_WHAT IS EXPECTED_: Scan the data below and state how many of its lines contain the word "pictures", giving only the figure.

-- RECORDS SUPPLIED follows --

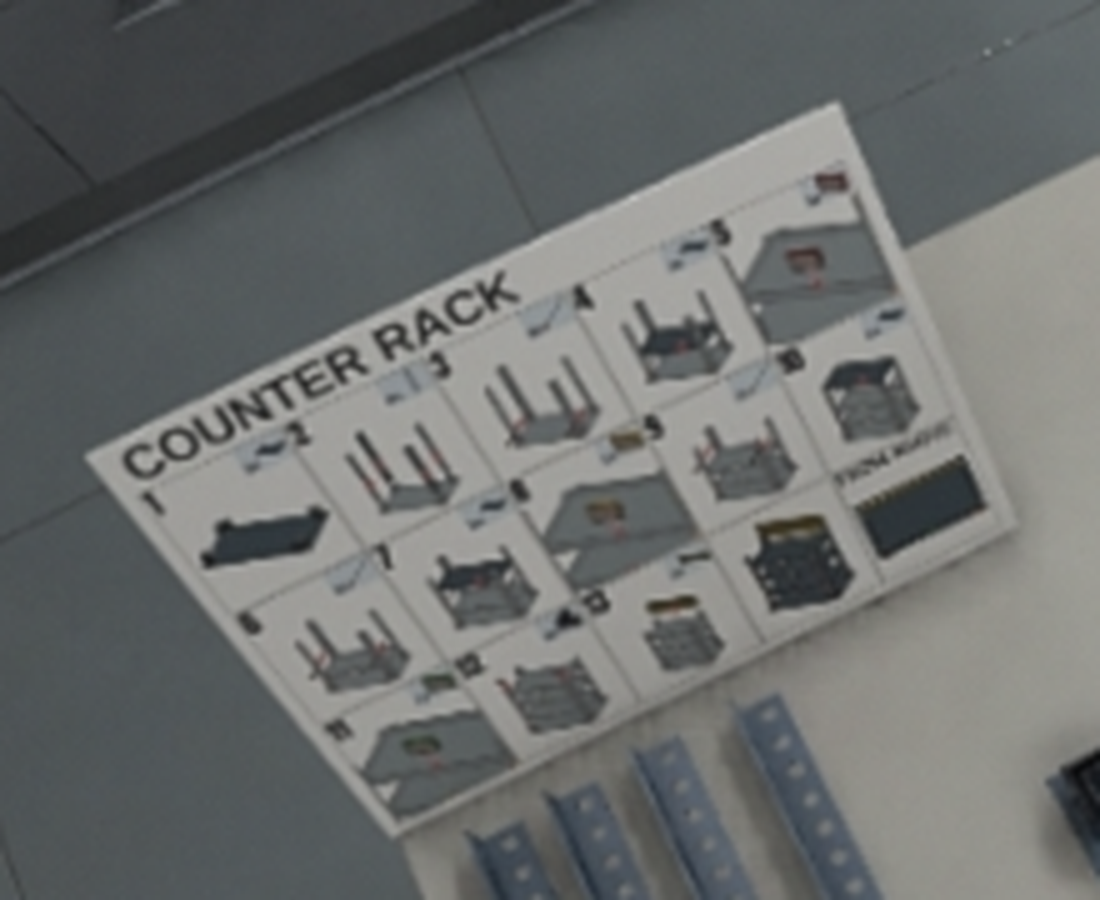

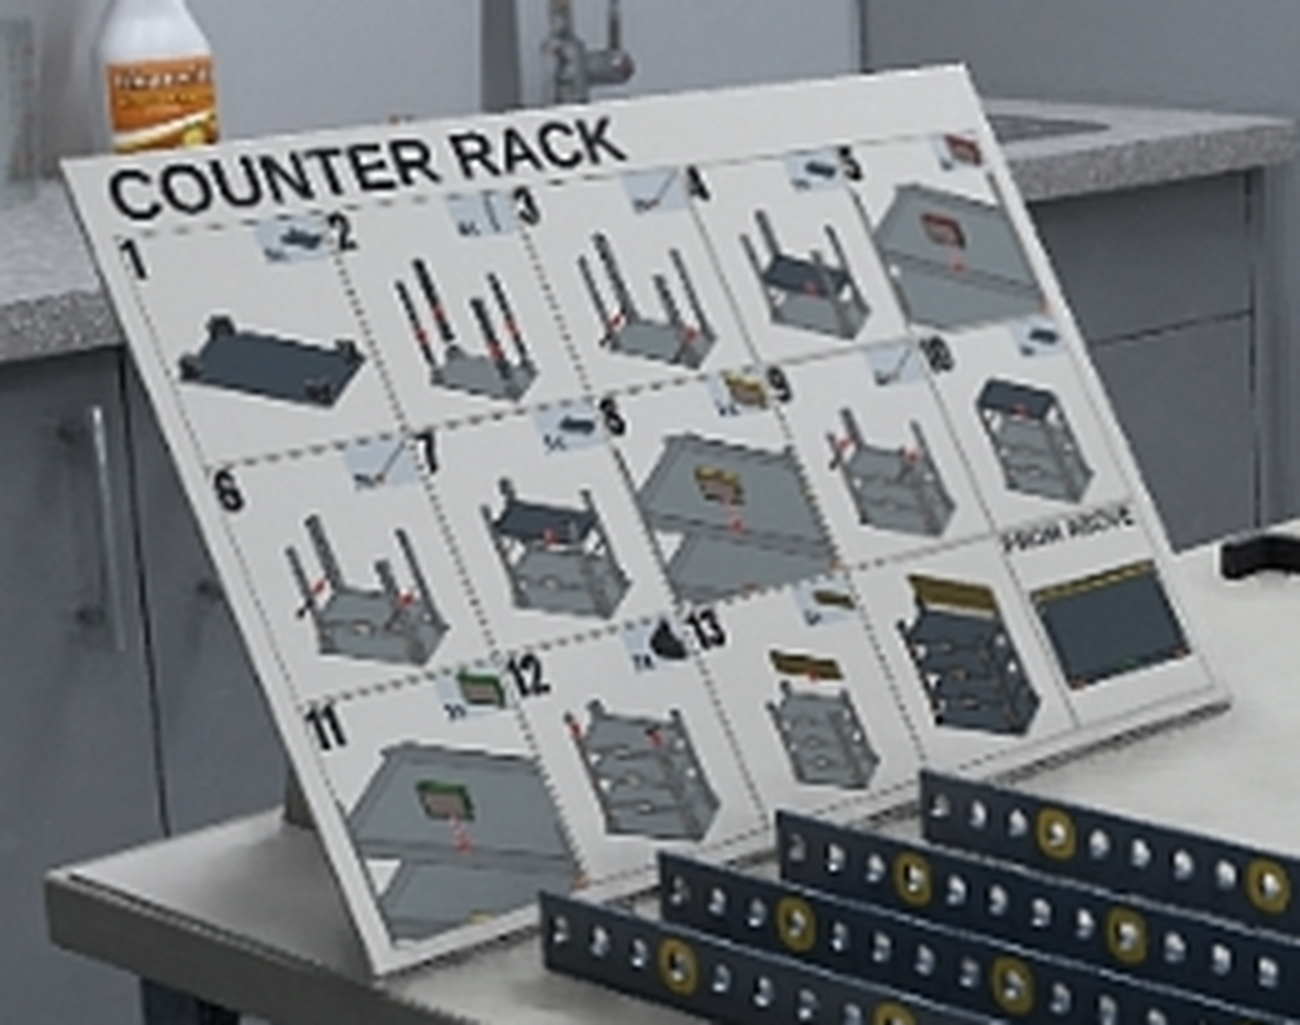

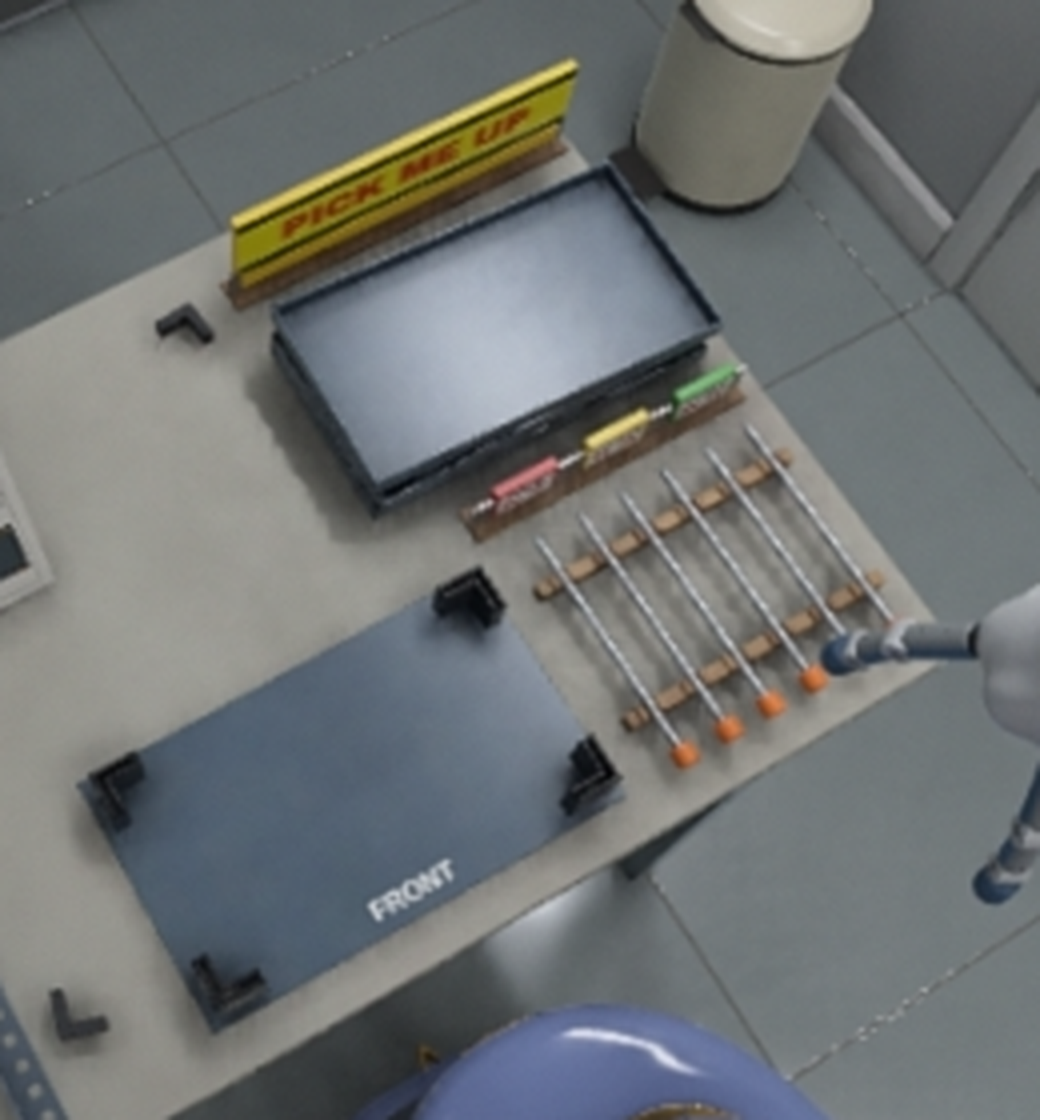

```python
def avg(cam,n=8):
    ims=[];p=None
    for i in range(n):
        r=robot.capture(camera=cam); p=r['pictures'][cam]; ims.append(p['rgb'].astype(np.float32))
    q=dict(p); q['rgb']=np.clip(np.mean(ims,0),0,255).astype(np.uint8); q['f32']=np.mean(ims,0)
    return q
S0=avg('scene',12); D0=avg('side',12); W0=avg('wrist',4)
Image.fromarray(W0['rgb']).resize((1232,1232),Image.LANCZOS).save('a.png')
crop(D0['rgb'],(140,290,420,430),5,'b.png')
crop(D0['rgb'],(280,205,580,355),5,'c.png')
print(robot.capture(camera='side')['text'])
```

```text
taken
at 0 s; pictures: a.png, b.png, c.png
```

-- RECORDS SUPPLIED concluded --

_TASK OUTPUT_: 2